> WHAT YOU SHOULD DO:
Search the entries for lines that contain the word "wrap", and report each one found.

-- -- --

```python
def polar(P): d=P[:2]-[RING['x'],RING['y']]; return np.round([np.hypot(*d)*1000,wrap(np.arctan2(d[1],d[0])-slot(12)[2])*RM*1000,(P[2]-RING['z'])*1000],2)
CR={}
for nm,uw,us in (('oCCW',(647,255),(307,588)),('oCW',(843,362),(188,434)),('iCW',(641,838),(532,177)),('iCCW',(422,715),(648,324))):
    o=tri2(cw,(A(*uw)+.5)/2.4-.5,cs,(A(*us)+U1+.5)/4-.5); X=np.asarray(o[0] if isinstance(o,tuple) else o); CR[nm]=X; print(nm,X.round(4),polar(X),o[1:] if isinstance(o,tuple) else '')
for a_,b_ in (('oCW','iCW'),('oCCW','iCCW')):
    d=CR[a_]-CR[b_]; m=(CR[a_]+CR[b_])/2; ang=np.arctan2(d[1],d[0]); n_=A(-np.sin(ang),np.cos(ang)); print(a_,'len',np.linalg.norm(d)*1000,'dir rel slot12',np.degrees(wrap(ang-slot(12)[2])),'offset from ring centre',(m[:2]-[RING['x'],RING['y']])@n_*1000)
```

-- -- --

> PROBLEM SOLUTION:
def polar(P): d=P[:2]-[RING['x'],RING['y']]; return np.round([np.hypot(*d)*1000,wrap(np.arctan2(d[1],d[0])-slot(12)[2])*RM*1000,(P[2]-RING['z'])*1000],2)
    d=CR[a_]-CR[b_]; m=(CR[a_]+CR[b_])/2; ang=np.arctan2(d[1],d[0]); n_=A(-np.sin(ang),np.cos(ang)); print(a_,'len',np.linalg.norm(d)*1000,'dir rel slot12',np.degrees(wrap(ang-slot(12)[2])),'offset from ring centre',(m[:2]-[RING['x'],RING['y']])@n_*1000)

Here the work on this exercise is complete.